The forced pooling will have a shorter time period than a lease. Usually 180 or 365 days. However, this past year (2020), some poolings have been extended to last another year due to the COVID decrease in demand and squeezed finances.
Sanguine has a pending pooling but the hearing is not until June 1, 2021 (if then). They intend to drill two horizontal wells in 21 & 28. If I were you, I would try to get a no post production costs lease with some pretty tight other clauses. Highly likely to be a gas well and you do not want to pay the PPC as they can eat up quite a bit of your royalty. Even more important to get a higher royalty than the 1/8th. I would not do an extension at all. If I cannot negotiate a good lease, then I have no problem with a forced pooling since the time frame is much shorter. Occasionally, if they do not drill in the first time frame, they have paid again if the time frame is extended. With two potential wells, the royalty is much more important than the lease bonus. Sanguine has quite a few cases pending at the OCC for this area, so probably have a drilling program planned.
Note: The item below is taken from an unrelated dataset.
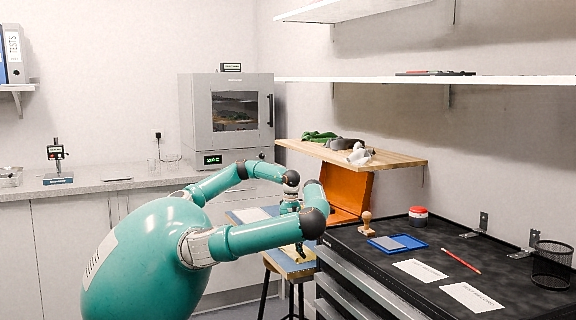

Trinity pooled sec 20 in 2020 for $650 1/8th and $500 3/16ths, $350 1/5th. Likely to be a bit lower in the next poolings due to drop in prices. I would have picked the 1/5th. That was a cleanup pooling from earlier. Lots of horizontals in the area. The success of the multiple Belle gas wells in 20 would encourage me to pick the higher royalty and the pooling. Keep in mind- hindsight is 20/20!